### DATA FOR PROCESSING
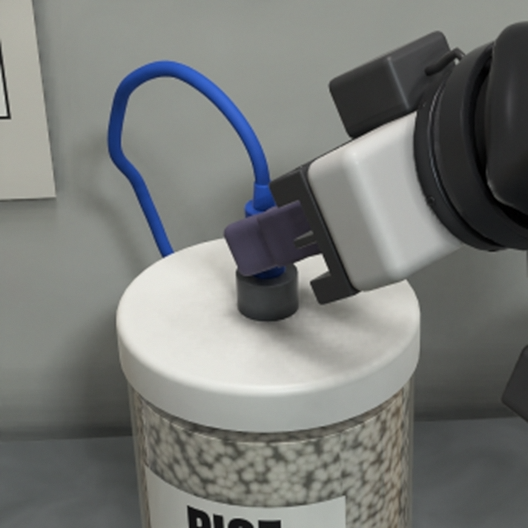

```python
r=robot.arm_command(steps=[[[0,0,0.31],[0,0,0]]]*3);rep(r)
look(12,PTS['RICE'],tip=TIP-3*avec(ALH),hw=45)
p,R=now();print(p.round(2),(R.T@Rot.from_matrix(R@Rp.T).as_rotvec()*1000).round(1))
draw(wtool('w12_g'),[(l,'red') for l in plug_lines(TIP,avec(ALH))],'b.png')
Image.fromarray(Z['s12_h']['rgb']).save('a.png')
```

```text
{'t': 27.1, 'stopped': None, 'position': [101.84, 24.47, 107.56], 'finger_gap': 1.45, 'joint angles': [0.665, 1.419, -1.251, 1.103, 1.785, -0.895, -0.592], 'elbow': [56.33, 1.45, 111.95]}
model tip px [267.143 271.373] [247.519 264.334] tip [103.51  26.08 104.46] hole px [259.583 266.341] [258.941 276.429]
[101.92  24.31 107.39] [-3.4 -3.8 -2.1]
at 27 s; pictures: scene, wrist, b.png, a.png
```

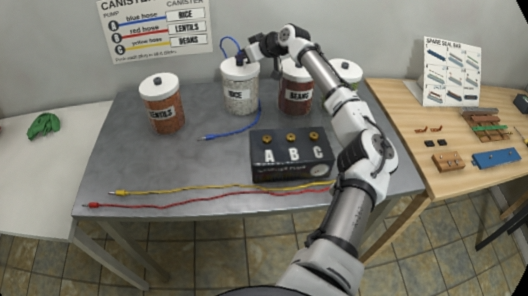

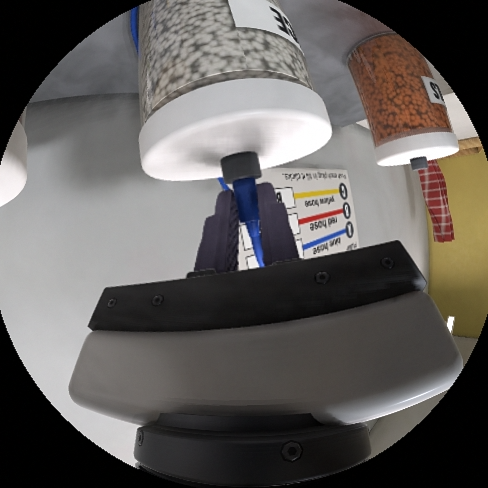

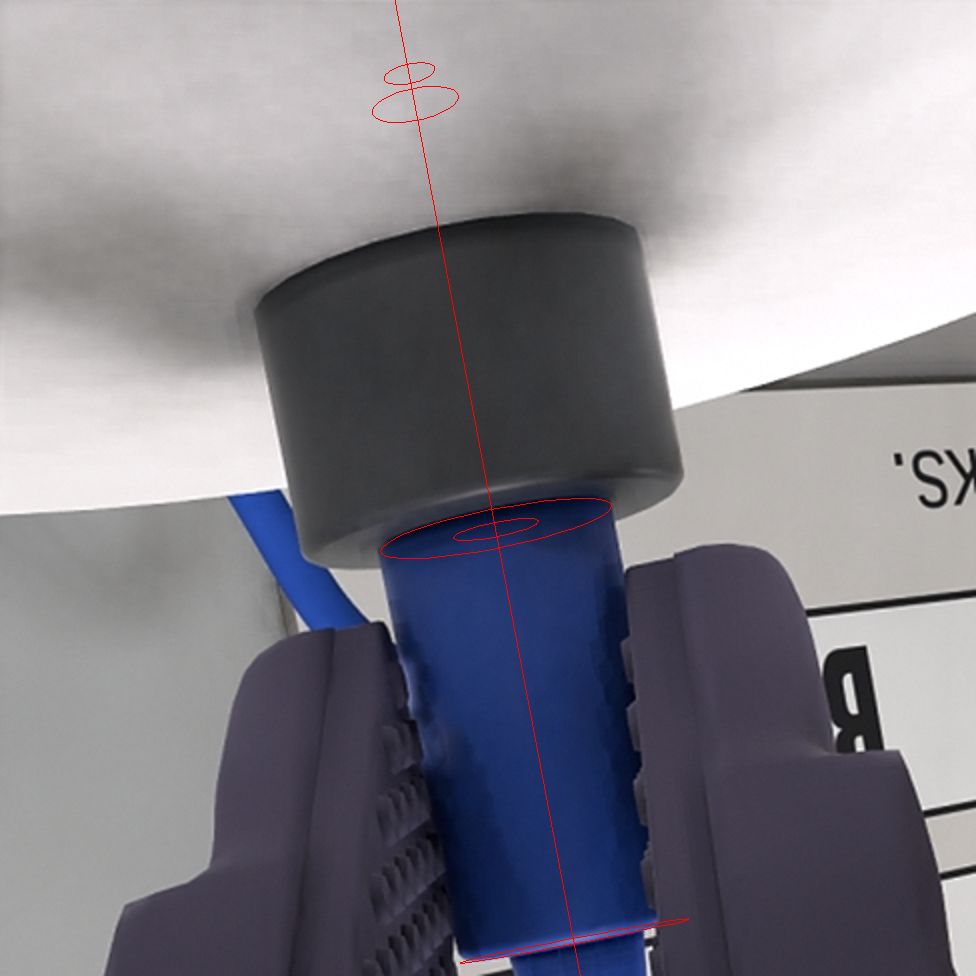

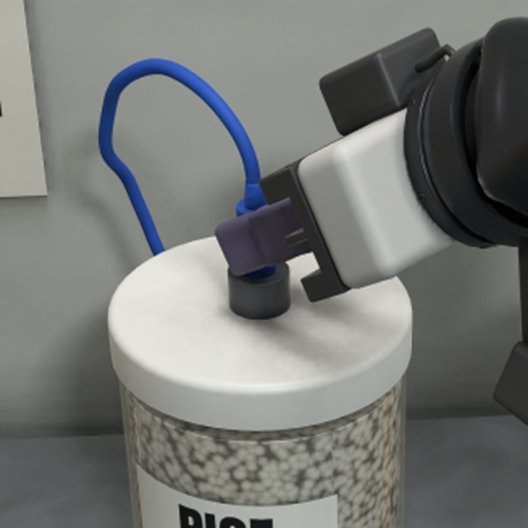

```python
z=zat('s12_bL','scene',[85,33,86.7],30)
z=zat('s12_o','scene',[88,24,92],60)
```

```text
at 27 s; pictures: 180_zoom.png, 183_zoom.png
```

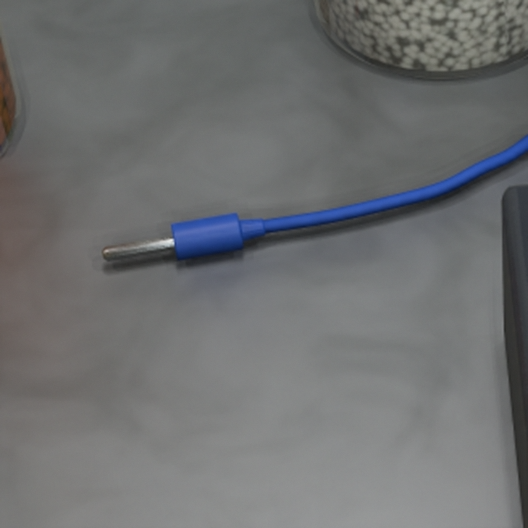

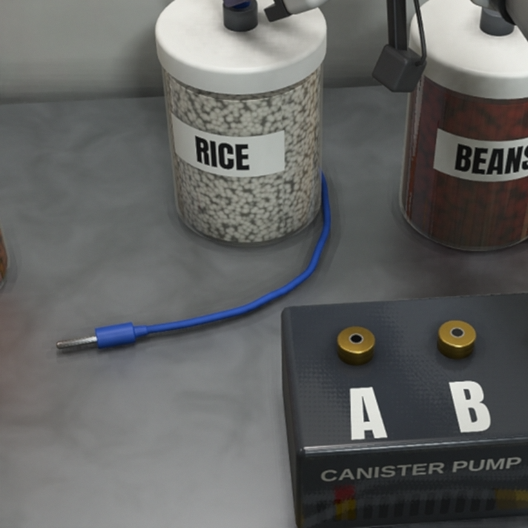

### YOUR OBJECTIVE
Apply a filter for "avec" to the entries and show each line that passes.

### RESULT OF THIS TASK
look(12,PTS['RICE'],tip=TIP-3*avec(ALH),hw=45)
draw(wtool('w12_g'),[(l,'red') for l in plug_lines(TIP,avec(ALH))],'b.png')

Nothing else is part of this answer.